There are two ways to play hype. One is the Andreessen model, get in early, back the best founders, and ride the wave. You must be in the top 10 or you’re irrelevant. The other way, our way, is to back the survivors of previous cycles. Companies that have endured, learned, and emerged leaner. We invested in BlueStone when the e-commerce hype had already died. That counter-cyclical patience is where long-term alpha lives.

What’s the hardest part of being a venture fund manager in India right now?

Depth. India’s early-stage ecosystem still lacks a deep follow-on market. In Silicon Valley, if you write the first $100 million cheque, you know the next $900 million will come. In India, that assurance doesn’t exist. That’s why Iron Pillar deliberately operates between venture and growth, investing in companies with $10–25 million in revenue, helping them scale profitably to $100–200 million. We love founders who think long-term, raise less, and grow sustainably.

We evaluate around 400 companies a year, track about 40, and invest in four. It’s our 444 model. We’re fast with feedback, founders usually know within ten days if we’re in or out. And we respond to every email. I try my best to stay within 48 hours, though with global deal flow, it’s not always easy.

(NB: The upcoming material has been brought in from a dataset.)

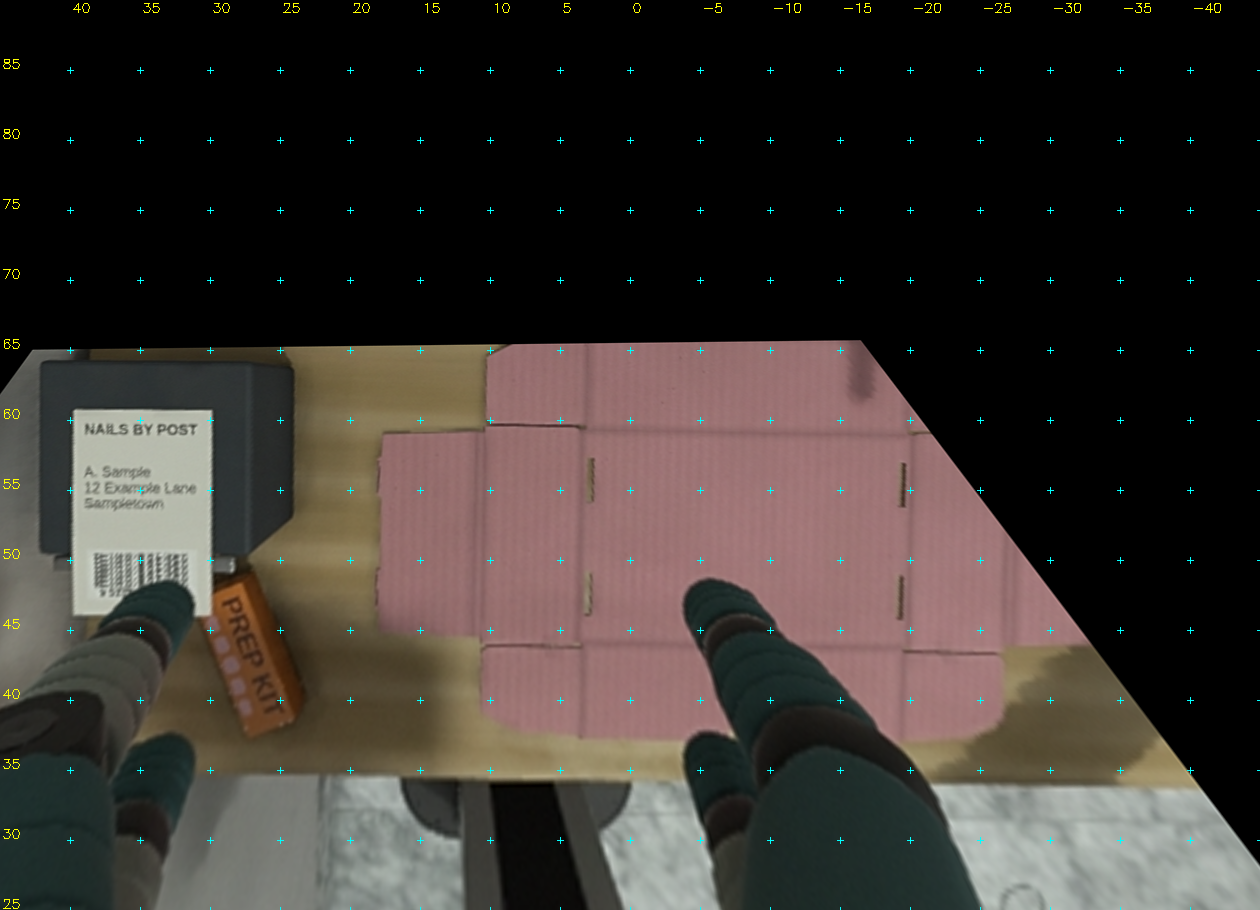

You’ve mentioned the Indian consumption story often. What’s your take on this new breed of Instagram entrepreneurs, building content, community, and commerce?

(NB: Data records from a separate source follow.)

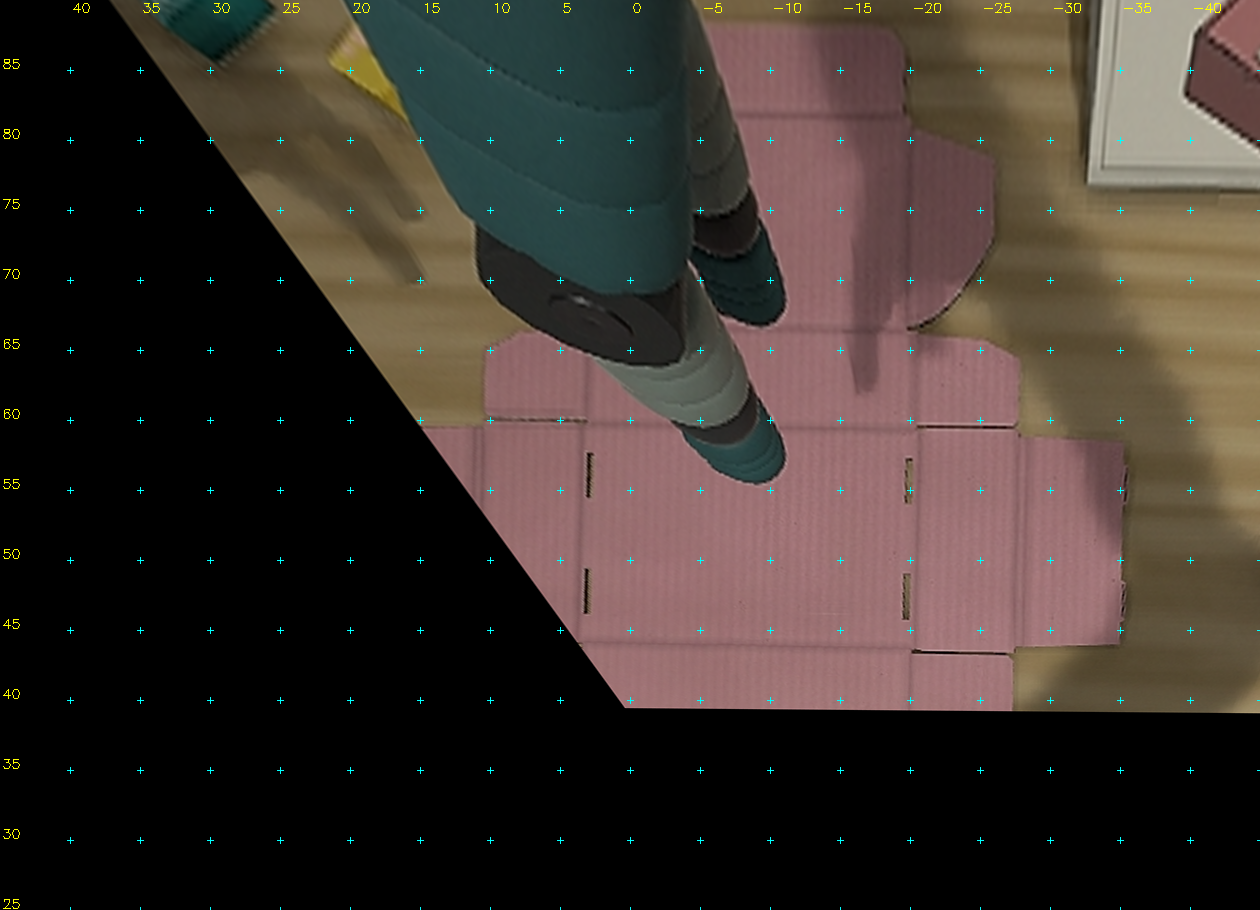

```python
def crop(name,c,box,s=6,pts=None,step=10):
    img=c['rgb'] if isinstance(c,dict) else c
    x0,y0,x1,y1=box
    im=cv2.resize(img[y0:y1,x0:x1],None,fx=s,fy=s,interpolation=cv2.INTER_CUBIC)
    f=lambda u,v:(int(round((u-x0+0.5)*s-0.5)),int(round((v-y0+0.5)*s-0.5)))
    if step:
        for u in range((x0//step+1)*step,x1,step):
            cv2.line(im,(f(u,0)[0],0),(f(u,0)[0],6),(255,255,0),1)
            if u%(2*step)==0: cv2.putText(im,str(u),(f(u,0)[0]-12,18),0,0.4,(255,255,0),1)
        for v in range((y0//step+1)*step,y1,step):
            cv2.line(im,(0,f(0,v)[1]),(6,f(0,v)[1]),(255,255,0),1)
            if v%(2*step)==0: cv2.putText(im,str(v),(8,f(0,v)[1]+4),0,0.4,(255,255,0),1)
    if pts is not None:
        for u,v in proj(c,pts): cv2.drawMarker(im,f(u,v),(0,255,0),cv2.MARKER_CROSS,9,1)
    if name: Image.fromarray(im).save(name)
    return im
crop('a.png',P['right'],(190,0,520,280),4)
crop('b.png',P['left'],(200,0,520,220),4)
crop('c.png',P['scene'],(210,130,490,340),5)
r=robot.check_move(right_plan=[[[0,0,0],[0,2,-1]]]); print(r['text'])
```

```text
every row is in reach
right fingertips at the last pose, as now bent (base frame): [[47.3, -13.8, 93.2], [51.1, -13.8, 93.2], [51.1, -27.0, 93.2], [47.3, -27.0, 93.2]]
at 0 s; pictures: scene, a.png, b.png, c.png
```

There’s a thin line between virality and vanity. If you’re an Instagram success, you still need a hero product, something that justifies the story. Many brands nail the narrative but crumble on product.

The playbook keeps evolving. But the unit economics are brutal. Digital customer acquisition costs in India are pegged to U.S. pricing, Facebook and Google ad rates, but you’re selling to Indian consumers. That mismatch breaks the model.

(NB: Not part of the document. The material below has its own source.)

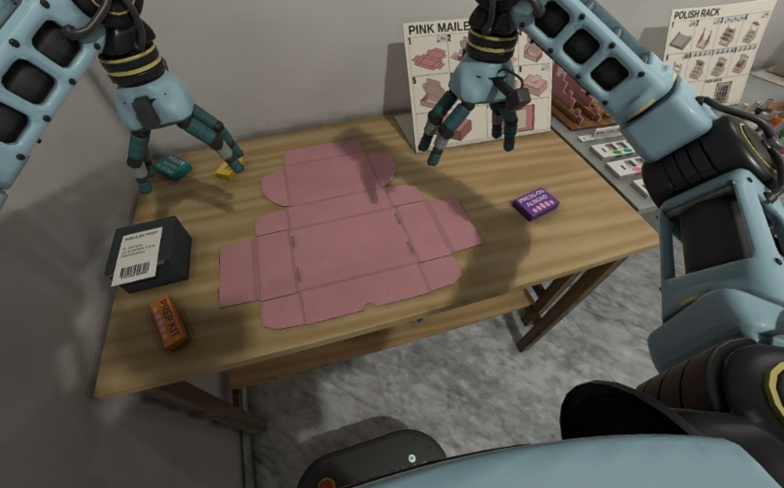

Interestingly, offline channels now deliver better contribution margins than online. BlueStone started 100% online, but our investment thesis was clear: go offline, build trust, and IPO. It’s old-school, but it works. The real problem isn’t the entrepreneur, it’s the pipe. Our digital advertising infrastructure is too expensive for Indian economics.

That brings us to a larger question. Most Indian startups still rely on global platforms, Instagram for reach, AWS for storage, Google for ads. Are we really building anything of our own?

That’s the heart of it. Competing head-on with global giants is like a lion charging an elephant, it rarely ends well. The lion wins only when it attacks from the flank, unexpectedly.

We must stop pattern-matching Silicon Valley. Building a Facebook for India is futile. But rethinking problems from first principles, that’s our edge. For instance, instead of importing pollution tech from Europe, why not invent India-specific solutions that solve the problem at one-tenth the cost? The next Indian unicorn will emerge not from imitation, but from sideways innovation.

If you want to beat the elephants, don’t play their game. Create new terrain.

(Shrija Agrawal is a business journalist. The views expressed are personal.)